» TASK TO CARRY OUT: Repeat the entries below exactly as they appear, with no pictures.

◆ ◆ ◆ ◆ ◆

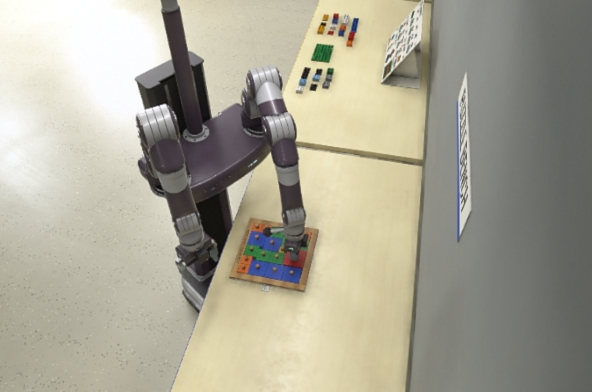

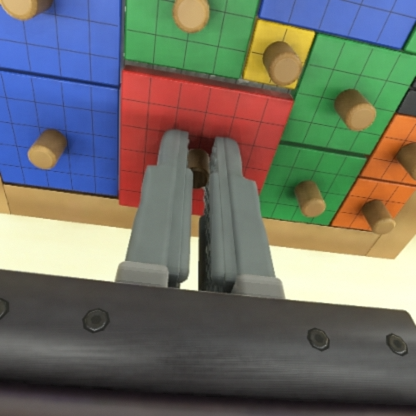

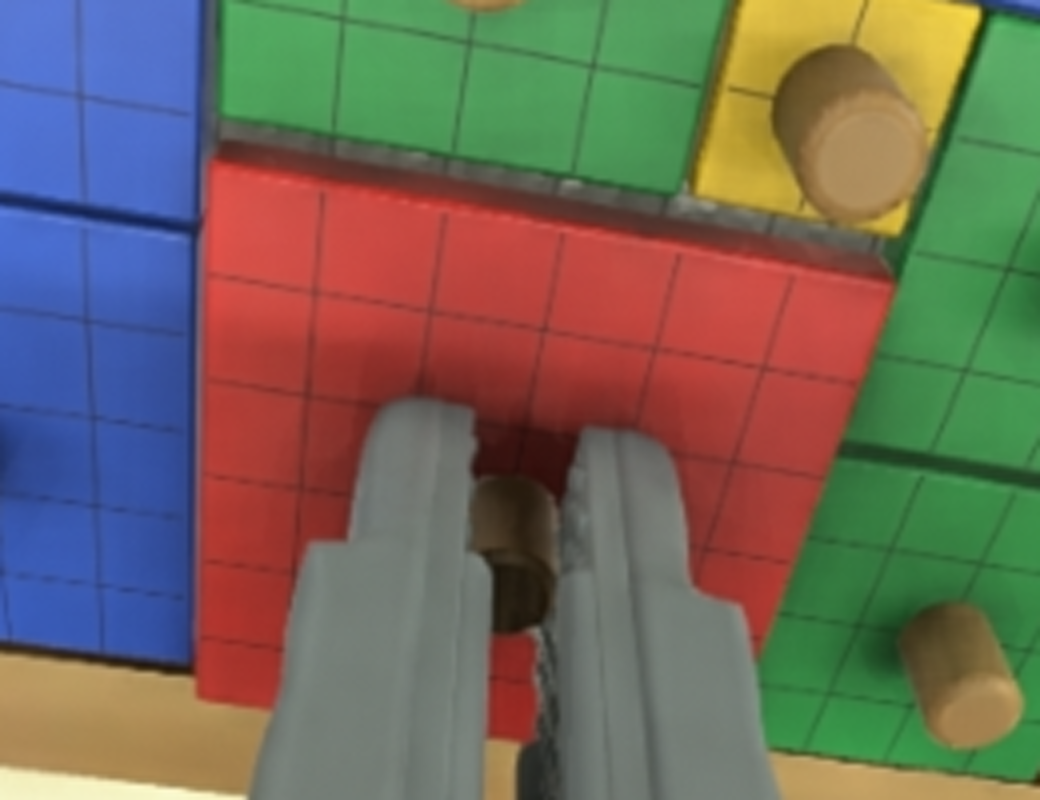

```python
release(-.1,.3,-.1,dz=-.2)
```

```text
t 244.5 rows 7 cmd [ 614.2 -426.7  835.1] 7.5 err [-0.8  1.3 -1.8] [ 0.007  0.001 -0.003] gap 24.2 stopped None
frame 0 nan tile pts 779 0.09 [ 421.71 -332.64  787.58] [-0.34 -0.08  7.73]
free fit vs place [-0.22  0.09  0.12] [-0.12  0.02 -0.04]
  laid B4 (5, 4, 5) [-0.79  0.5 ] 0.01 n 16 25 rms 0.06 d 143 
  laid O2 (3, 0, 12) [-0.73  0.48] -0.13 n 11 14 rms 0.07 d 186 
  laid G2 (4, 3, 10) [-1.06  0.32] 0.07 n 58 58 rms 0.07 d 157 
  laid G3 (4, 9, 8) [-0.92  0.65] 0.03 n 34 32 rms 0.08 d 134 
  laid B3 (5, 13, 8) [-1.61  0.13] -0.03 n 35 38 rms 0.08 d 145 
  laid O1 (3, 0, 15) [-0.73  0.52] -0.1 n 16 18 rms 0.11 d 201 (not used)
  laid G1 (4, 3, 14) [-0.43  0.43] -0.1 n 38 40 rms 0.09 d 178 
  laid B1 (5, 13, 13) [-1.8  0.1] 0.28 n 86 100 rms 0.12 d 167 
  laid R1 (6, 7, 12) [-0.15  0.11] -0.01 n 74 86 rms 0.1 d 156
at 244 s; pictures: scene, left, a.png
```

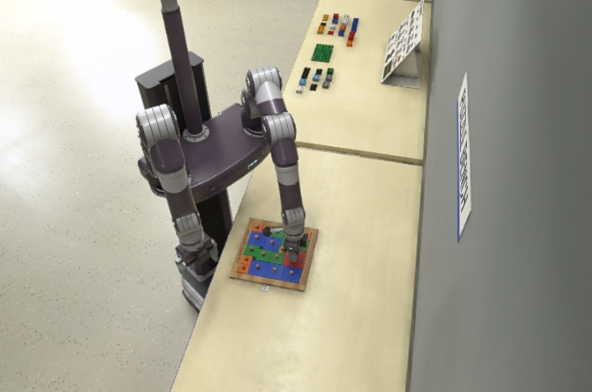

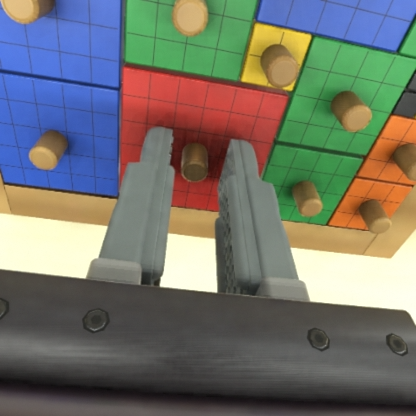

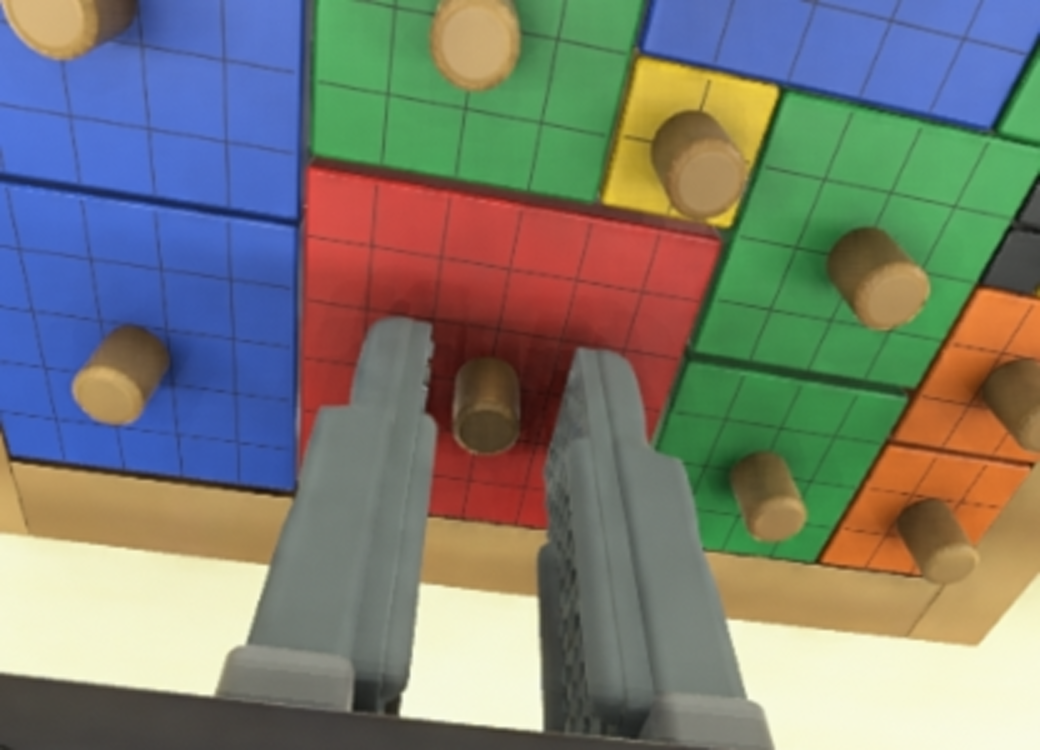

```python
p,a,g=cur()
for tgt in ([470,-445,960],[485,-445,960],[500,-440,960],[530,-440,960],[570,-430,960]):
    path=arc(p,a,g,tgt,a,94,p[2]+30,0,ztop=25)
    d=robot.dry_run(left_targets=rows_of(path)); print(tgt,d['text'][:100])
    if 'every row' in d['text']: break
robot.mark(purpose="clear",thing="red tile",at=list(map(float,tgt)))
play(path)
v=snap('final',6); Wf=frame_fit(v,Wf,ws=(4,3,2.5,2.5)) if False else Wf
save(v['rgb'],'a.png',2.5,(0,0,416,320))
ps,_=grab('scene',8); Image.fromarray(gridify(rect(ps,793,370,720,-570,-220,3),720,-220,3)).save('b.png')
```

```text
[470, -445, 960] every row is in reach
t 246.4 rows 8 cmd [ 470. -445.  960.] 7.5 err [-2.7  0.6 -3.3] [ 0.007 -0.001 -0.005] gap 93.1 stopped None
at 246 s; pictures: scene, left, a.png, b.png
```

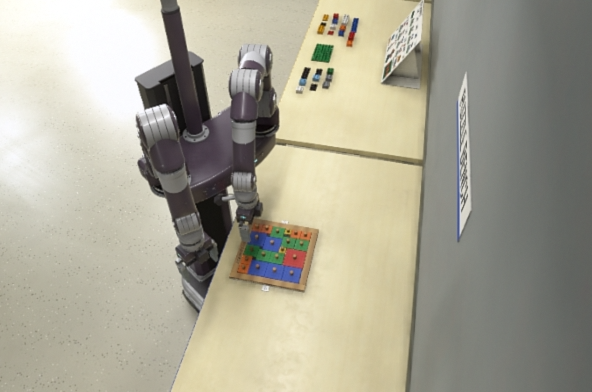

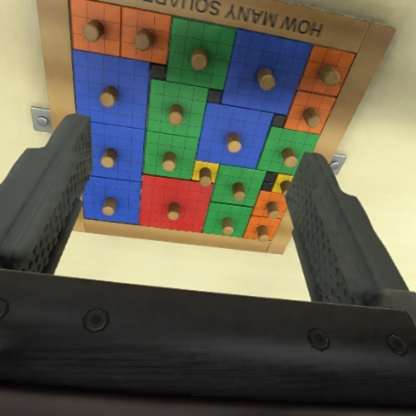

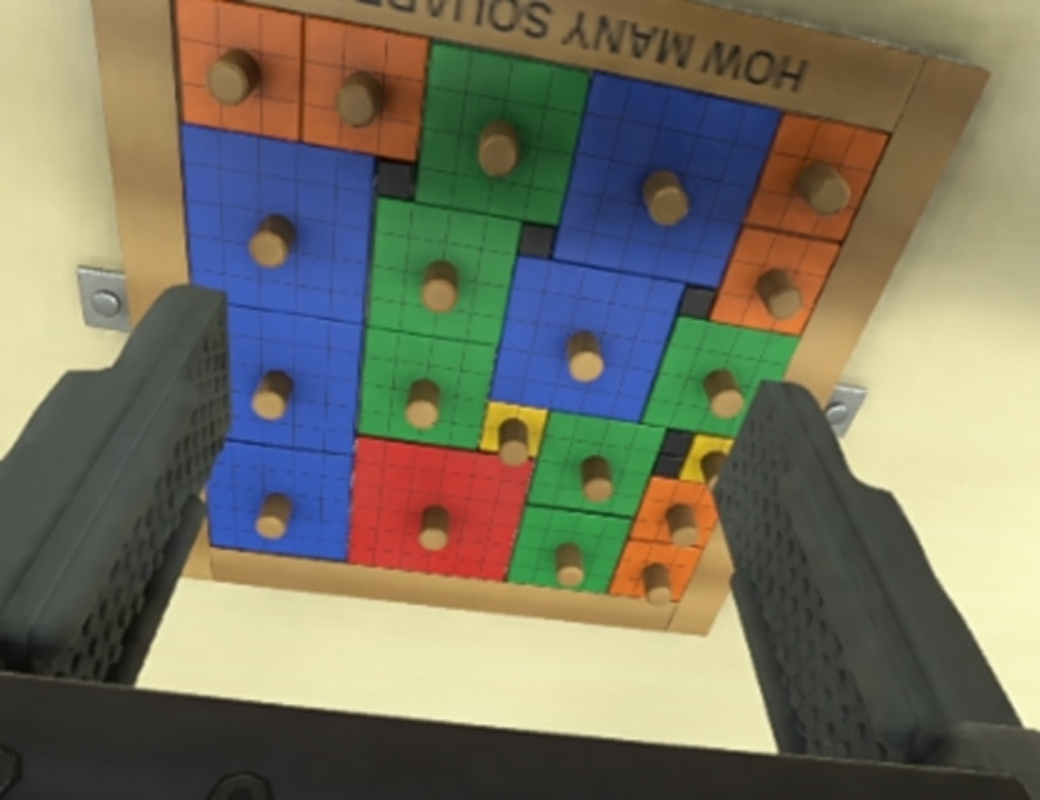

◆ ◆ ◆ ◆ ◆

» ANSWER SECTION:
```python
release(-.1,.3,-.1,dz=-.2)
```

```text
t 244.5 rows 7 cmd [ 614.2 -426.7  835.1] 7.5 err [-0.8  1.3 -1.8] [ 0.007  0.001 -0.003] gap 24.2 stopped None
frame 0 nan tile pts 779 0.09 [ 421.71 -332.64  787.58] [-0.34 -0.08  7.73]
free fit vs place [-0.22  0.09  0.12] [-0.12  0.02 -0.04]
  laid B4 (5, 4, 5) [-0.79  0.5 ] 0.01 n 16 25 rms 0.06 d 143 
  laid O2 (3, 0, 12) [-0.73  0.48] -0.13 n 11 14 rms 0.07 d 186 
  laid G2 (4, 3, 10) [-1.06  0.32] 0.07 n 58 58 rms 0.07 d 157 
  laid G3 (4, 9, 8) [-0.92  0.65] 0.03 n 34 32 rms 0.08 d 134 
  laid B3 (5, 13, 8) [-1.61  0.13] -0.03 n 35 38 rms 0.08 d 145 
  laid O1 (3, 0, 15) [-0.73  0.52] -0.1 n 16 18 rms 0.11 d 201 (not used)
  laid G1 (4, 3, 14) [-0.43  0.43] -0.1 n 38 40 rms 0.09 d 178 
  laid B1 (5, 13, 13) [-1.8  0.1] 0.28 n 86 100 rms 0.12 d 167 
  laid R1 (6, 7, 12) [-0.15  0.11] -0.01 n 74 86 rms 0.1 d 156
at 244 s; pictures: scene, left, a.png
```




```python
p,a,g=cur()
for tgt in ([470,-445,960],[485,-445,960],[500,-440,960],[530,-440,960],[570,-430,960]):
    path=arc(p,a,g,tgt,a,94,p[2]+30,0,ztop=25)
    d=robot.dry_run(left_targets=rows_of(path)); print(tgt,d['text'][:100])
    if 'every row' in d['text']: break
robot.mark(purpose="clear",thing="red tile",at=list(map(float,tgt)))
play(path)
v=snap('final',6); Wf=frame_fit(v,Wf,ws=(4,3,2.5,2.5)) if False else Wf
save(v['rgb'],'a.png',2.5,(0,0,416,320))
ps,_=grab('scene',8); Image.fromarray(gridify(rect(ps,793,370,720,-570,-220,3),720,-220,3)).save('b.png')
```

```text
[470, -445, 960] every row is in reach
t 246.4 rows 8 cmd [ 470. -445.  960.] 7.5 err [-2.7  0.6 -3.3] [ 0.007 -0.001 -0.005] gap 93.1 stopped None
at 246 s; pictures: scene, left, a.png, b.png
```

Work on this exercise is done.